A South Down councillor has hit out at the appearance of a poster in support of Omagh Bomber Liam Campbell calling for his extradition to be stopped.
Alan Lewis called on Sinn Fein to "show leadership" and help get the poster taken down.
Campbell was found liable in a civil court for the Omagh bomb in August 1998, which claimed the lives of 29 people, including a woman pregnant with twins, and injured 220 others.
The Dundalk man is wanted in Lithuania over allegations he was part of an operation to buy guns and bombs for the Real IRA. Dublin's High Court ordered his extradition earlier this month.
A poster in support of Campbell has appeared in Drumaness.
"Stop the extradition of Liam Campbell," it reads along with emblems of the Republican Network for Unity.
Councillor Alan Lewis said he was shocked but not surprised over the banner's appearance.

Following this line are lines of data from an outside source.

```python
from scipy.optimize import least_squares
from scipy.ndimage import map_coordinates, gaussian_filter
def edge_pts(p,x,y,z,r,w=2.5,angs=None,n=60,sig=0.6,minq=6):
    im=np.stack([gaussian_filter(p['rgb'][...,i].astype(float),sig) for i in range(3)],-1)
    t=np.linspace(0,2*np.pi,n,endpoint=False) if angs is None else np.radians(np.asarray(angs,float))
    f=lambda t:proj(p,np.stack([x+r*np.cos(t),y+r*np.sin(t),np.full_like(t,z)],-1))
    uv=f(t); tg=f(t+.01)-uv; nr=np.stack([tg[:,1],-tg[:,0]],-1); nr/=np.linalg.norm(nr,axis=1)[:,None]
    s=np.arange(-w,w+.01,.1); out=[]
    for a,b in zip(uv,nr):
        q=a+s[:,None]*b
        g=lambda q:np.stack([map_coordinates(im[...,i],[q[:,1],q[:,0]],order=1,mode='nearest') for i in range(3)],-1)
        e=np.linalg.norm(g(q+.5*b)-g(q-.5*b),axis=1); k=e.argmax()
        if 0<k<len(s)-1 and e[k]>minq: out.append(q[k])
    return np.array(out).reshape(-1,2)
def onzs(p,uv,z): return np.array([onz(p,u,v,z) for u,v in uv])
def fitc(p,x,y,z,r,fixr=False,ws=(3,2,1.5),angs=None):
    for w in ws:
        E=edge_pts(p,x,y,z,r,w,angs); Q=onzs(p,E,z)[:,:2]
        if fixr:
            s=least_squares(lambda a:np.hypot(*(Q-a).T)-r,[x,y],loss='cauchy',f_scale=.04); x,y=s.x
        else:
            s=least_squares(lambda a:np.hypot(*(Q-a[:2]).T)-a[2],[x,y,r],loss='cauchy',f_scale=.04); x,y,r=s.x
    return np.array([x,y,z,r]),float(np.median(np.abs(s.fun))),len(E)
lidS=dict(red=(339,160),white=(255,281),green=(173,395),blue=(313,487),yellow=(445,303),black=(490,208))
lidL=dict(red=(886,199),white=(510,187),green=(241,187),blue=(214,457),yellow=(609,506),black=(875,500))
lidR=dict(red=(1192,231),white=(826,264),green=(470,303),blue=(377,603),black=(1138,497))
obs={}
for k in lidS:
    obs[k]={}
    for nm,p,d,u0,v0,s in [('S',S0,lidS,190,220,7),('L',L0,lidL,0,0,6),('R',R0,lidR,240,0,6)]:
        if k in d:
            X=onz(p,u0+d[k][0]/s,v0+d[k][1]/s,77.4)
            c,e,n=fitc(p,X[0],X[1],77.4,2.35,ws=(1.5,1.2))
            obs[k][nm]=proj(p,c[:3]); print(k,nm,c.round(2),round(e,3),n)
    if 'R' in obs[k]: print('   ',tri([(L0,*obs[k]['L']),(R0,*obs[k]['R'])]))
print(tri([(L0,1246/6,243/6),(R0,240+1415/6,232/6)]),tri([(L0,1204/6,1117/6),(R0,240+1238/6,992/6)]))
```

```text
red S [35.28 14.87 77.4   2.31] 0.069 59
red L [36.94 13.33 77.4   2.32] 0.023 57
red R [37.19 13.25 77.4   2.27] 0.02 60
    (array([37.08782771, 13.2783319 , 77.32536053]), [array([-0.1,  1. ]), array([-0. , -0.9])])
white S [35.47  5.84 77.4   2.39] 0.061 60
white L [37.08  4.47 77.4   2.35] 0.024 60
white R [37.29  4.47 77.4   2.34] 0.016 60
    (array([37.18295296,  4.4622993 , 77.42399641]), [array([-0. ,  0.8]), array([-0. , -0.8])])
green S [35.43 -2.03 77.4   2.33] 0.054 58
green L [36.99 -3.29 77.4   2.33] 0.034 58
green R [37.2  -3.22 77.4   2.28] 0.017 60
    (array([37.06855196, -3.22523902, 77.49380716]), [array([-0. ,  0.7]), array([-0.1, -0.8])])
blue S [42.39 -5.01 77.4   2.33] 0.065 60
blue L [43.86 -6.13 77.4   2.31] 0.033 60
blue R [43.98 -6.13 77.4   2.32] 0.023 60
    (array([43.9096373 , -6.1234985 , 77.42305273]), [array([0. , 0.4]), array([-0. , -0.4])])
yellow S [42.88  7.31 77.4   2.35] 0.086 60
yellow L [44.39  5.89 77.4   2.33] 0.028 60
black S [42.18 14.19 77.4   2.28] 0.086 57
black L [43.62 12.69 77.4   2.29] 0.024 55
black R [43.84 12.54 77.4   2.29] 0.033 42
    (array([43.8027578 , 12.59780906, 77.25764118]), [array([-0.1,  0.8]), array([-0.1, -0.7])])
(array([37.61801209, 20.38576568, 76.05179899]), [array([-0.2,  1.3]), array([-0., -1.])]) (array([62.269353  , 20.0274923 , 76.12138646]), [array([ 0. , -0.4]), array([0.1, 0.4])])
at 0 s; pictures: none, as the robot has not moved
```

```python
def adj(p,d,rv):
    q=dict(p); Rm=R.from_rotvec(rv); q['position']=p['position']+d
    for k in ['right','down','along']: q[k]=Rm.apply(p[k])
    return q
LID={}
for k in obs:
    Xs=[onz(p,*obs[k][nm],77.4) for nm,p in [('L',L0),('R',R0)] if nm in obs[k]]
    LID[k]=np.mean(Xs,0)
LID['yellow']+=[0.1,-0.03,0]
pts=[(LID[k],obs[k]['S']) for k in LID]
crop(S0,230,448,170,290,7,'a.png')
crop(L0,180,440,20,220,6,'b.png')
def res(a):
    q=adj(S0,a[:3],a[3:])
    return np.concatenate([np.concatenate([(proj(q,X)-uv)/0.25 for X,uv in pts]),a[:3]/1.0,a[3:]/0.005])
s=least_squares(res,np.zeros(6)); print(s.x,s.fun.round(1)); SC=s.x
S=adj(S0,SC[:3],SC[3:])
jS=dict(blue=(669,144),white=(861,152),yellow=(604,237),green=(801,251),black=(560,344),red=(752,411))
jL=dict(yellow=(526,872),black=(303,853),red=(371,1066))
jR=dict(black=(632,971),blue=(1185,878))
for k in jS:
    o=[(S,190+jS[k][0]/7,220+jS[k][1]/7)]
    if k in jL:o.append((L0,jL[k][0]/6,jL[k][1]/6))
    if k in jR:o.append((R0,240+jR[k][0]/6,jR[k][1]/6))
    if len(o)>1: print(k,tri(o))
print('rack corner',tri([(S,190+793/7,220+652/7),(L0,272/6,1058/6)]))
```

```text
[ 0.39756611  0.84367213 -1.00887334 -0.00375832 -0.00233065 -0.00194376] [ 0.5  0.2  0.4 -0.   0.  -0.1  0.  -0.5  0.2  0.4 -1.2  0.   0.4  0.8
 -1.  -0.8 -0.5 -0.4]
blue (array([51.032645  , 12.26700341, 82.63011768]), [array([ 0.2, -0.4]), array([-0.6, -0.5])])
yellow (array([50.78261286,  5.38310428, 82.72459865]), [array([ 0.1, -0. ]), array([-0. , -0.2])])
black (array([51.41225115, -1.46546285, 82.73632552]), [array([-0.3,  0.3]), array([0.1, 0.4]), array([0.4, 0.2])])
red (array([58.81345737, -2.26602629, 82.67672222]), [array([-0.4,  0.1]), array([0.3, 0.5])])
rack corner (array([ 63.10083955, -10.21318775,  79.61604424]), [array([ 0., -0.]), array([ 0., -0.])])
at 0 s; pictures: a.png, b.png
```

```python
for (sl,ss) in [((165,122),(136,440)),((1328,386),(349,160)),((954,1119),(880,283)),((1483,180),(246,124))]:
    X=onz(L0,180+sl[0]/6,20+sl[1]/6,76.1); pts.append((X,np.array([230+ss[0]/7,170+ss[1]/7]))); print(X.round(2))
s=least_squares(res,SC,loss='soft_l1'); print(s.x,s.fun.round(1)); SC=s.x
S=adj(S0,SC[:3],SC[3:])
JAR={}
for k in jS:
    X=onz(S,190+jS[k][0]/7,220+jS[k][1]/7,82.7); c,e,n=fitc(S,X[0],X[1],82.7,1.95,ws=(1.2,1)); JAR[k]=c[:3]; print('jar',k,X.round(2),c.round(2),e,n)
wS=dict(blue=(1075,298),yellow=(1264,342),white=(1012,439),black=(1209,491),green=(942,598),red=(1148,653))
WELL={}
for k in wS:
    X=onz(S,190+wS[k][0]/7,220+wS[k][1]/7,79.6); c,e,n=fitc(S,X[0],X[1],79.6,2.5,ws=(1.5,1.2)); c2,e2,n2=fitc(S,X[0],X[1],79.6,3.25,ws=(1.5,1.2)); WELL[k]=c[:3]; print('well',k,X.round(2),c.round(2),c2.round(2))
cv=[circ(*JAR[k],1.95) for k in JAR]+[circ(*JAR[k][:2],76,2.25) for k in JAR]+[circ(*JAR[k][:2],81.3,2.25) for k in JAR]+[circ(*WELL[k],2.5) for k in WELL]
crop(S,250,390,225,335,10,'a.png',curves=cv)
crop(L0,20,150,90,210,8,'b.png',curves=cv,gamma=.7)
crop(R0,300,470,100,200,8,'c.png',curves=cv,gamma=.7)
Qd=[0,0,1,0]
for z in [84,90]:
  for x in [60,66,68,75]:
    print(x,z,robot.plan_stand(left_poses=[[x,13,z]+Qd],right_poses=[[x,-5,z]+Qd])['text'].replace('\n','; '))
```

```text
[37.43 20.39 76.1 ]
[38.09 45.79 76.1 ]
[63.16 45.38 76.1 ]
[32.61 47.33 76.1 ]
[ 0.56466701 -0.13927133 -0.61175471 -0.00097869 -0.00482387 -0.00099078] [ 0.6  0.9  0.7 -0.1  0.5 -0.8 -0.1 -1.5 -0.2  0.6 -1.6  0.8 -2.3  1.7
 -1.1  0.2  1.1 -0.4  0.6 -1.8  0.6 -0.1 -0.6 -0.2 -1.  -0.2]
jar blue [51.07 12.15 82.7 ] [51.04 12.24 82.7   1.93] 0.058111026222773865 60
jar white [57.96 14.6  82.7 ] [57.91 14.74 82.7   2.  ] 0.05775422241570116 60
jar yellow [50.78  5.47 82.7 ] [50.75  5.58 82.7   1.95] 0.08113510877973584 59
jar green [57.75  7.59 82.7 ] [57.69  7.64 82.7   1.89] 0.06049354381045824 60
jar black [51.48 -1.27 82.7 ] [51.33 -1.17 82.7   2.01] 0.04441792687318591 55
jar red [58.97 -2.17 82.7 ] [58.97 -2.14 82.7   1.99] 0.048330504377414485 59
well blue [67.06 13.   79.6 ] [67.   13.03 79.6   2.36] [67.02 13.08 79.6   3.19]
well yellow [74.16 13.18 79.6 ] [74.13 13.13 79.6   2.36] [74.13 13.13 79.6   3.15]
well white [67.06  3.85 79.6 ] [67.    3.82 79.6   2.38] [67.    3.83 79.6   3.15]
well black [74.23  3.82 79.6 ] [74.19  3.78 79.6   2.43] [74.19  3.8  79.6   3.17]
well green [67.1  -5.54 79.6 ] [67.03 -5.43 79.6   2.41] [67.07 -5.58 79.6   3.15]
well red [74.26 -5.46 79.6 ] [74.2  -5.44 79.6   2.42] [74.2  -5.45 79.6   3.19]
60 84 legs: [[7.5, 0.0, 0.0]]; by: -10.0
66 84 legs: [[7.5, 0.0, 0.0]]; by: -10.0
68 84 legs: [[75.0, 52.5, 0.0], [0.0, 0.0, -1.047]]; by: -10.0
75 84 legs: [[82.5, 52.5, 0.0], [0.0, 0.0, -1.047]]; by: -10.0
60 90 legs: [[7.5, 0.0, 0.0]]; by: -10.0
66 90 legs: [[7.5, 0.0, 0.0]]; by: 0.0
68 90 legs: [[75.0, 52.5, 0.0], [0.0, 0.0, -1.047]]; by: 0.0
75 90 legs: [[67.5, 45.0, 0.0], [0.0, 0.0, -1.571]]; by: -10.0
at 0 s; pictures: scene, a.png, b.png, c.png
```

He said: "On August 15, the world watched in horror as cameras caught the aftermath of the Omagh bomb, the sheer carnage and devastating loss of life.
"The bomb was claimed by dissident republicans the Real IRA a group opposed to the peace process and supposedly opposed to Sinn Fein. Where are Sinn Fein today?
"Those opposing extradition refer to the human rights of Liam Campbell but pay no regard to the rights of the 29 people and two unborn children who were murdered on the streets of Omagh in 1998. The mask of equality slip when republicans circle the wagons to protect one of their own. Those who erected this banner are guilty of shameful opportunistic blind support for terrorism.
”When it suits them republicans sing Europe’s praises, Lithuania is a European country, I’m sure Mr Campbell will be well looked after, better treated than any victim of the IRA. The sheer hypocrisy of these people sickens and disgusts me. Just who do these people think they are? Wasters with their placards and banners, nothing to offer the community but hate and division. Sad pathetic individuals.
"Sinn Fein tell us they are leaders of the republican community, complicit or turning a blind eye? Show some leadership, get this sickening banner removed."
Earlier this month Fermanagh and Omagh District Council policy and resource committee passed a motion opposing his extradition with the support of Sinn Fein and the SDLP, however, this was later overturned at the full council meeting.
Those councillors in favour of the motion argued they had human rights concerns over Campbell's extradition and also asked Taoiseach Michael Martin to intervene.
SDLP leader Colum Eastwood apologised for his party’s actions while Sinn Fein appeared split on the matter in the full council vote.
The matter is subject to a complaint to the Local Government Commissioner for Standards. A Derry councillor has signalled his intention to lodge a similar motion in support of Campbell at Derry and Strabane District Council.
Councillor Lewis's comments have been put to Sinn Fein for comment.